The backlash we are seeing against globalisation in the developed West is driven not by concern for the world's poor, but by self interest. As wages and skills equalise globally, as the effect of international trade and communication levels bring down living standards and relative wealth, the greatest losers are the already rich nations. Past advantages of industry, education, technology, intellectual know-how and skills are being scattered to the four corners of the earth. The people who lose in this process of homogenisation are those who already have these things, for they now have to share them out.

International surveys of the public mood show it is the developed West which is filled with gloom about the future, not the "poor" of the world, who in the main look to a better future. For the West, it is all downhill. Their power and wealth is about to be eclipsed by the East. By contrast, the spirit in China and India is largely one of unbounded optimism. Rightly or wrongly, people believe things are getting better, and will continue to do so.

These are huge generalisations, obviously, but so are many of the observations made by Professor Stiglitz. And while the IMF plainly needs urgently to be adapted to the demands of a fast-changing world, it is actually at the level of national policy, not in the global arena, that most can be done to counteract the growing inequalities and divisions that globalisation is producing, for they are mainly manifest at a national level. The IMF can't do it; only national governments can put in place adequate social safety nets, or invest in education, research and development in a way that might produce a competitive economy.

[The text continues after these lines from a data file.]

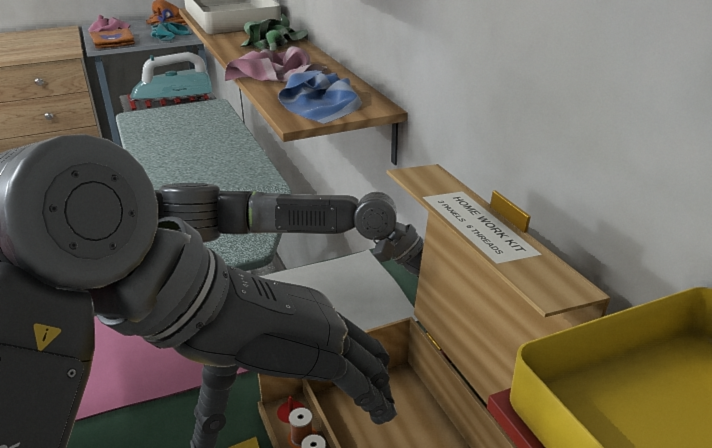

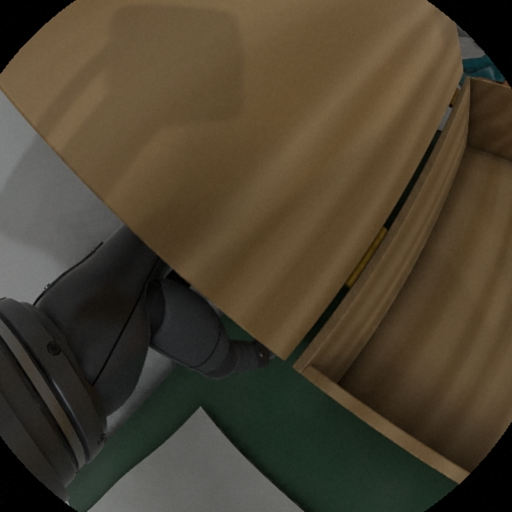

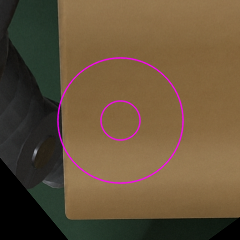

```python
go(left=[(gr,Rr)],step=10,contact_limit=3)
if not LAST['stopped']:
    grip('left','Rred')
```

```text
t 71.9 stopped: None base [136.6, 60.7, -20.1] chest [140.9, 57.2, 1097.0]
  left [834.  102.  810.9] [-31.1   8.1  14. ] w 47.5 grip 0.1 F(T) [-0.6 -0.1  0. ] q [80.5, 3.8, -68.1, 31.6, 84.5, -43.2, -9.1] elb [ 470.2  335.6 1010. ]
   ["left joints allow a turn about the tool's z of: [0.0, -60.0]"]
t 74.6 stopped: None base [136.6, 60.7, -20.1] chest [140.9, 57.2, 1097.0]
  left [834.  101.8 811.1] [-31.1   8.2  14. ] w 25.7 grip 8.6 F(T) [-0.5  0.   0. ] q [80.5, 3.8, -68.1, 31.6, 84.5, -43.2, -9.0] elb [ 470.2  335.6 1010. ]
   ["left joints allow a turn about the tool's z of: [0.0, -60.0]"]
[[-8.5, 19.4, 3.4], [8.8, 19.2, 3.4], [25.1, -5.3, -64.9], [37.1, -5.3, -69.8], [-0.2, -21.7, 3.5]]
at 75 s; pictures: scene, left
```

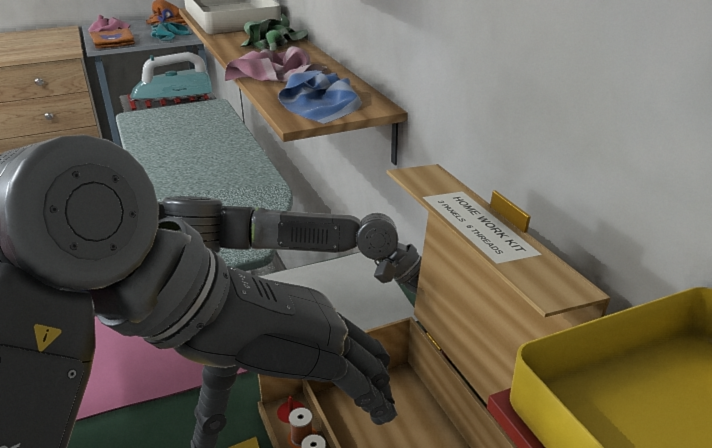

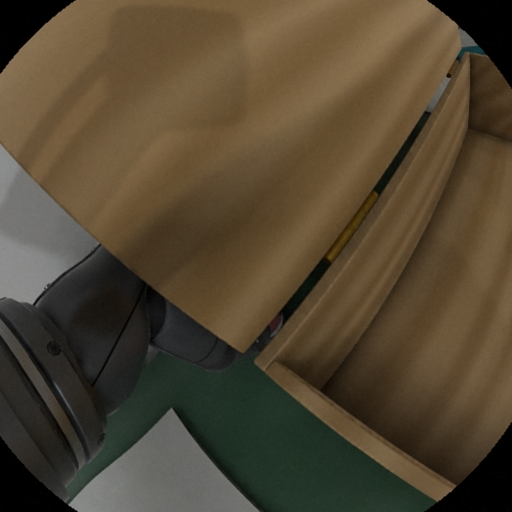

Most of Professor Stiglitz's ideas for a better world are essentially utopian in nature. Few nation states, both rich and poor, are at a stage of such altruistic abandonment of self interest that they would willingly submit to a global reserves system.

Nor would centrally awarded prizes for medical cures and treatments as a way of incentivising discovery and development be any substitute for the present system of intellectual property rights. It's a nice idea, which in theory would make these breakthroughs accessible to all, but it is also naive. In practice, the only jobs created by this authoritarian approach to innovation would be in the field of bureaucracy. Corrupt and suspect practice would run riot and medical advancement would grind to a halt.

Globalisation has drawbacks aplenty, not least the acceleration of global warming, but actually it is working largely as it was expected to. The developing world is getting richer, and it is doing so partly at the expense of already rich nations. The growing inequalities it is also giving rise to within nations is something that only nations themselves can do something about, not international organisations.

This growth in the developing world is the strongest reason for believing the world economy is not about to go to hell in a handcart. China, India and the other developing nations of Asia and Latin America are becoming the true drivers of growth in the post-9/11 era.

For the US, the economic outlook is particularly uncertain as the Fed deliberately chokes off the consumer boom it activated five years ago. Yet for the first time in nearly 100 years, it may not actually matter that much. The pessimists in financial markets right now are those whose focus remains glued to the US housing market, as if the fate of the entire world lies in the hands of US real estate agents. It would be silly to underestimate their importance, of course, but for the optimists, it is the Far East that now matters more. For better or worse, it is globalisation which has brought about this seismic shift.